Résumé de la décision
La Cour d'appel de Paris a rendu une ordonnance le 7 novembre 2022 concernant l'appel interjeté par M. [O] [B], un ressortissant soudanais, contre une décision du juge des libertés et de la détention du tribunal judiciaire de Paris. Ce dernier avait ordonné la prolongation de son maintien en rétention administrative pour une durée maximale de 30 jours. L'appel a été déclaré irrecevable, car il ne contenait aucun moyen juridique valable et était fondé sur une obstruction à la procédure d'éloignement.
Arguments pertinents
La Cour a fondé sa décision sur plusieurs points juridiques :
1. Irrecevabilité de l'appel : L'appel de M. [O] [B] a été jugé manifestement irrecevable en vertu de l'article R. 743-11 du Code de l'entrée et du séjour des étrangers et du droit d'asile, qui stipule que l'appel doit être motivé. En l'espèce, l'intéressé n'a pas fourni de motifs valables, se contentant d'indiquer qu'il souhaitait faire appel de la décision.

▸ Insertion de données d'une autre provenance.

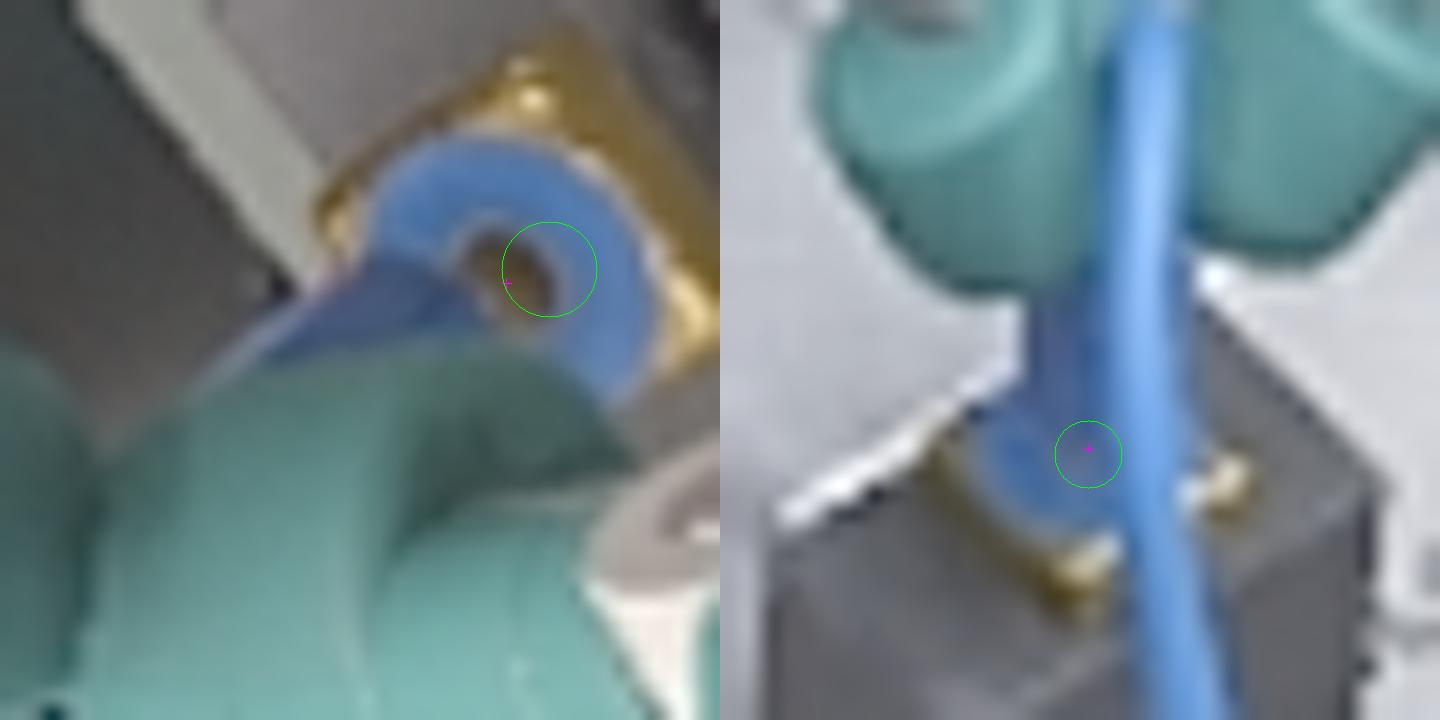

2. Obstruction à l'éloignement : La Cour a noté que l'absence d'exécution de la mesure d'éloignement était due à l'obstruction répétée de M. [O] [B], qui avait refusé de coopérer lors de trois auditions consulaires. Cela a conduit à une procédure de reconnaissance par les autorités soudaines, qui était toujours en cours.

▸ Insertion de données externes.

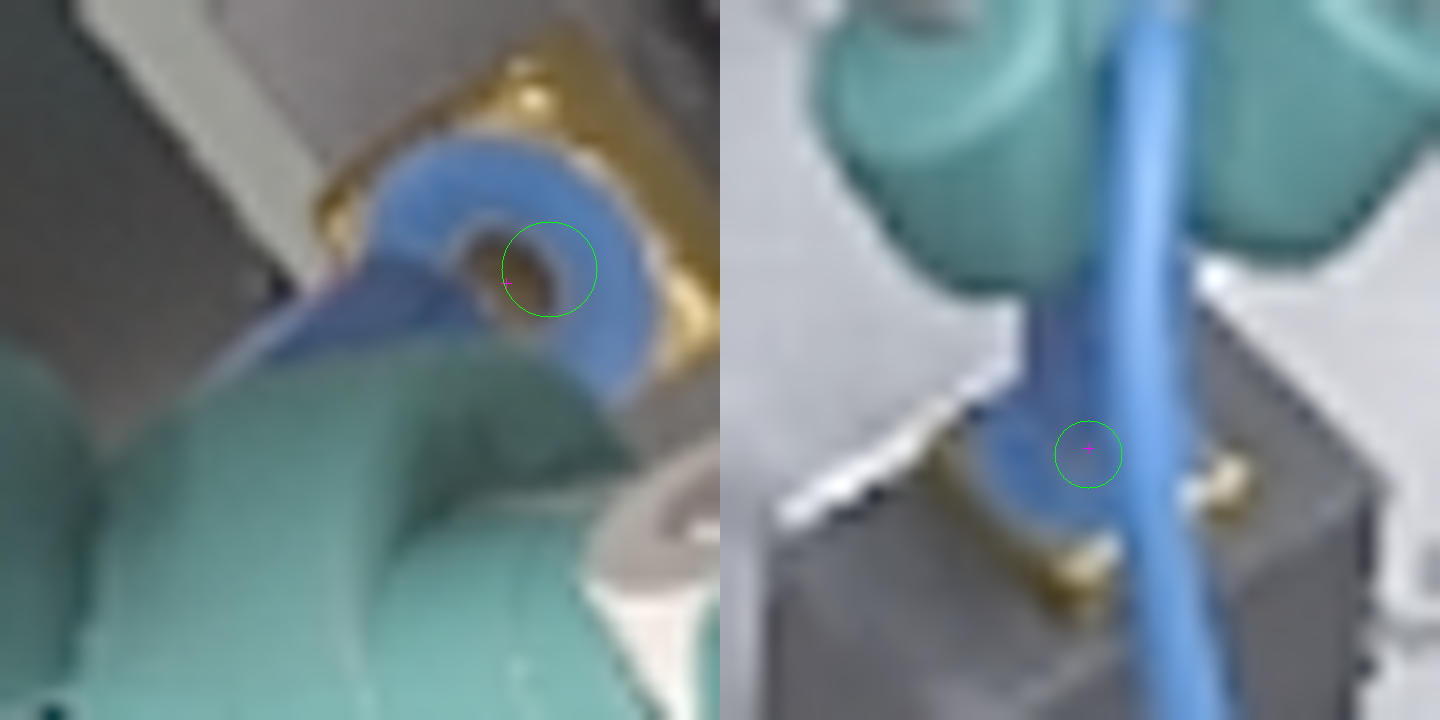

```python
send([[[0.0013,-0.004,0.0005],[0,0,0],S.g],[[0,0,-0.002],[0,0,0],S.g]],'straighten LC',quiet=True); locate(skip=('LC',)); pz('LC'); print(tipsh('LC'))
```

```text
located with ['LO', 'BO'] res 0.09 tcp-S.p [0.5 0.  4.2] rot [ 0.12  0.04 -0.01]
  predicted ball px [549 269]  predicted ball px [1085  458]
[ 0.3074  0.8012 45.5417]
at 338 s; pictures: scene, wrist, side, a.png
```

Interprétations et citations légales
La décision s'appuie sur plusieurs articles du Code de l'entrée et du séjour des étrangers et du droit d'asile :
- Code de l'entrée et du séjour des étrangers et du droit d'asile - Article R. 743-11 : Cet article précise que l'appel doit être formé par une déclaration motivée. La Cour a interprété cet article comme imposant une obligation de motivation qui n'a pas été respectée par M. [O] [B].

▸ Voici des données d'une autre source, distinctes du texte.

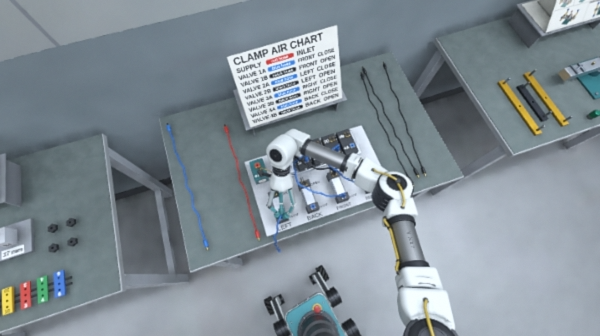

- Code de l'entrée et du séjour des étrangers et du droit d'asile - Article L. 742-4 : Cet article stipule les conditions dans lesquelles un appel peut être jugé recevable. La Cour a constaté que l'appel de M. [O] [B] ne contenait aucun moyen susceptible de prospérer, ce qui a conduit à sa déclaration d'irrecevabilité.
La Cour a ainsi conclu que, dans le cadre d'une bonne administration de la justice, il était approprié de rejeter l'appel sans convocation préalable des parties, conformément à l'article L. 743-23 du même code.
En résumé, la décision met en lumière l'importance de la motivation dans les appels en matière de rétention administrative et souligne les conséquences de l'obstruction à la procédure d'éloignement.